HERAT, Afghanistan (Reuters) - She was 15 years old, heavily pregnant and had travelled eight days on the back of a donkey to reach hospital.
Suffering from seizures and high blood pressure, she died soon after at the Herat Maternity Hospital in western Afghanistan, one of the thousands of women who die in the country each year from causes linked to pregnancy and birth.
“She came at a late stage and we couldn’t help her,” said Somayeh, a midwife at the hospital and herself just 21. “She was already in a coma.”
Politicians, economists and activists from around the world met in Bonn this month to thrash out their vision for battered and impoverished Afghanistan. In addition to the insurgency and violence, it remains the most dangerous place in the world for a woman to have a baby, the latest World Health Organization data shows.
The figures are distressing, but still a marked improvement on the situation 10 years ago. The latest available WHO data, from 2008, shows the number of women who died giving birth had dipped to 1,400 per 100,000 live births from 1,800 in 2000.
The Ministry of Public Health says it has made maternal health a priority, supporting training schemes that have lifted the number of qualified midwives in the country to 3,000 from just 400, and expanding emergency delivery services.

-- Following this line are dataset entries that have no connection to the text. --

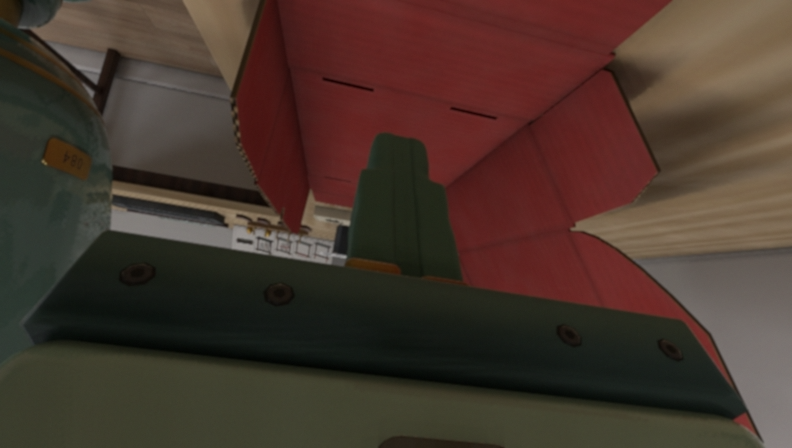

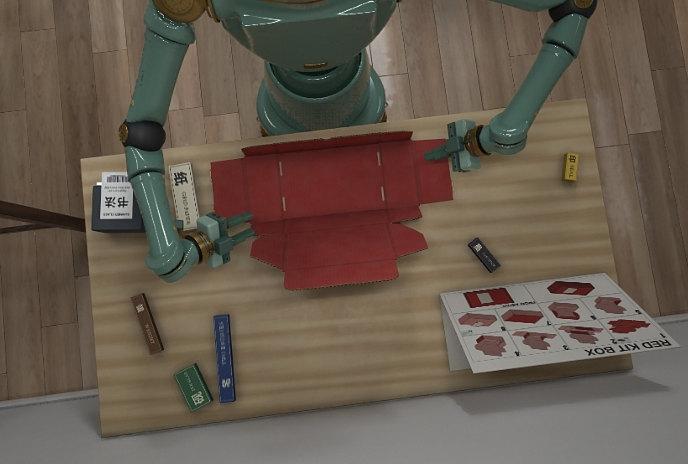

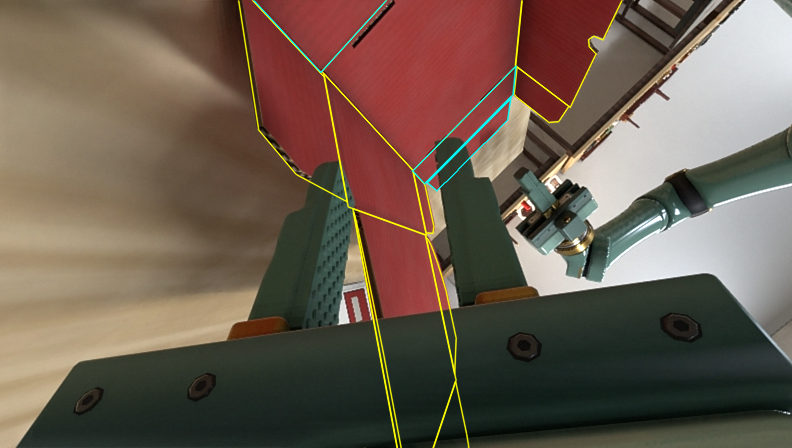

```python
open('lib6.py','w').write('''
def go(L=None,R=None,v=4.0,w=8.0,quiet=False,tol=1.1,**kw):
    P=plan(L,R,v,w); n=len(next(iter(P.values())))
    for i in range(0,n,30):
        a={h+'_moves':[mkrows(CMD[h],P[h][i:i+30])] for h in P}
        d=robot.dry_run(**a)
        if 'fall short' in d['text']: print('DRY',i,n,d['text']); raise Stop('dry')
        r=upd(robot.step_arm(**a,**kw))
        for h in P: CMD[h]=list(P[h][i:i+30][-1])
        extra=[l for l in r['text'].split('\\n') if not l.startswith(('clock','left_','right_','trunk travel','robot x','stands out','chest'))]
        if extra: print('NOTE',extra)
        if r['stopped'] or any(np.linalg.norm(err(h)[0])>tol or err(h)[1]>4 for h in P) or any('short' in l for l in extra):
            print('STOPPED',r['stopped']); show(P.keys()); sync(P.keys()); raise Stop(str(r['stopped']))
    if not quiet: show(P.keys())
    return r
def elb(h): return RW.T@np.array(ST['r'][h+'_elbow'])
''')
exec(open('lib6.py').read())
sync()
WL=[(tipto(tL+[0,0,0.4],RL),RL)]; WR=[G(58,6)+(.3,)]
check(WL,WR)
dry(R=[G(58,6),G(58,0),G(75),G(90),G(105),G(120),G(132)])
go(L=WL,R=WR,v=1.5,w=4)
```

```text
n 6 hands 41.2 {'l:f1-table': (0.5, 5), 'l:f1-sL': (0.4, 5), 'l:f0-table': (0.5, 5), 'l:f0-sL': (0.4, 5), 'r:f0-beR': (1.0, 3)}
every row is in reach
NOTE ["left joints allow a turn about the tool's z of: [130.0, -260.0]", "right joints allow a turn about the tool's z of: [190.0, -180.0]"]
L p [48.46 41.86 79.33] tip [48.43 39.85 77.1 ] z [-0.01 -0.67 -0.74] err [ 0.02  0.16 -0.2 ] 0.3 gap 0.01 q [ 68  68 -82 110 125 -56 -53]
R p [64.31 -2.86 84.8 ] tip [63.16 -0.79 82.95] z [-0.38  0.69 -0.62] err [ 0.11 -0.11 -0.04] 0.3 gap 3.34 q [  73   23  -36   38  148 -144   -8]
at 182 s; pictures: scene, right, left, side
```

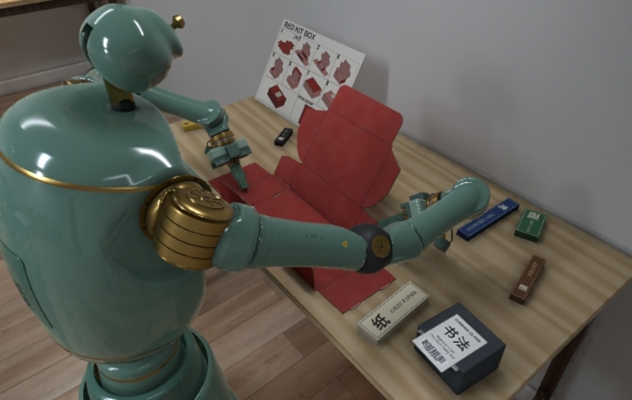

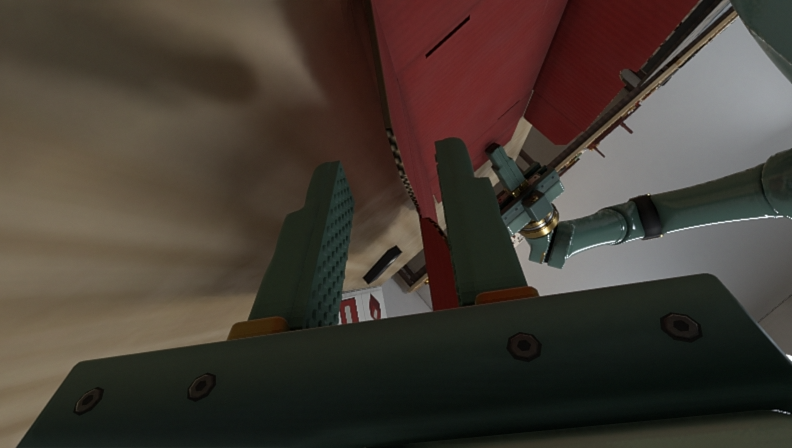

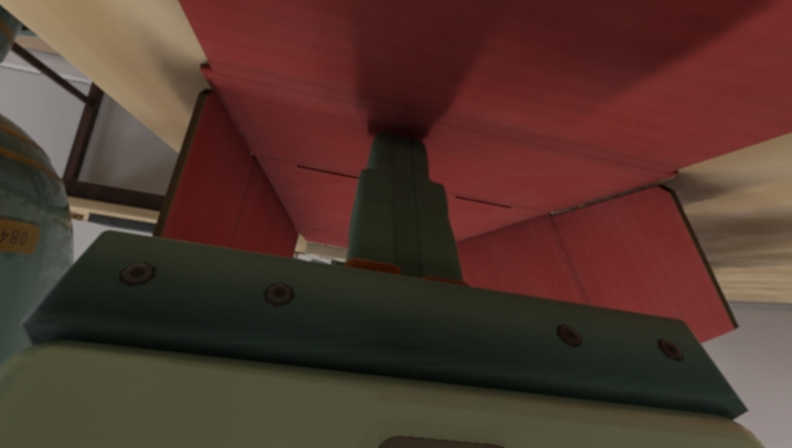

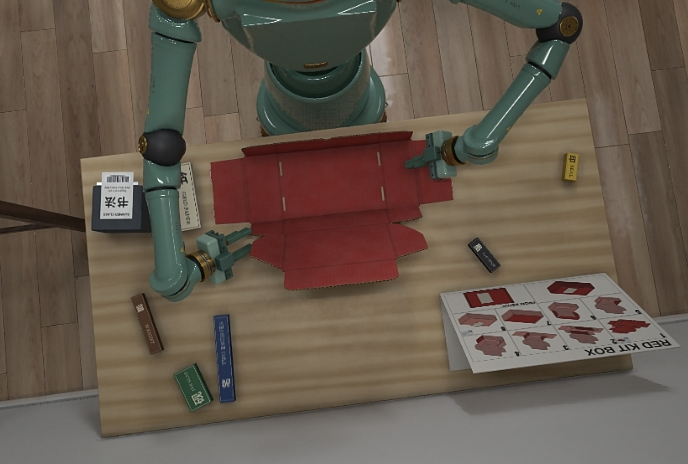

“We have demonstrated that these strategies can work in Afghanistan. They can bring a change in the lives of women and families,” acting public health minister Suraya Dalil says. “The challenge is to sustain those achievements.”
Charities such as World Vision -- which trained Somayeh -- and Medecins Sans Frontieres (MSF) also have in-depth programs to help new mothers across Afghanistan.
But they worry that the planned drawdown of Western troops and funds -- all foreign combat soldiers will be gone by the end of 2014, and a large chunk of aid budgets is expected to go with them -- could jeopardise the modest gains of the last decade.
Without foreign cash to bolster scarce government funds, midwife training will almost certainly drop off, while aid groups may leave if they cannot operate in safety. MSF closed its Afghan operations in 2004 after five team members were killed, although the group has since returned.
“The greatest risk at present is through aid levels dropping off precipitously,” says Sarah Pickworth, a public health specialist who has worked extensively in Afghanistan.
“Without sufficient funding, there is likely to be a significantly slower pace of change. This risks losing the momentum of the tremendous gains made.”
Faced with an appalling death toll among pregnant women and new mothers, communities in rural areas -- which have some of the highest mortality rates -- have mobilised to help women.
Herat’s Institute of Health Sciences (IHS) has trained 256 midwives in the past seven years through schemes largely supported by charities such as World Vision. Many of its students have been deliberately selected from remote villages.
But if Herat is hit by violence, the families are likely to take their daughters out of school and take them home to safety.
A deterioration in the security situation would likely hit pregnant women as well as midwife training.
Transporting women in labour from rural areas to clinics is already a tough proposition in a country where few can afford cars and roads are scarce and badly maintained. It will become still harder if gunmen have freer rein to target travellers.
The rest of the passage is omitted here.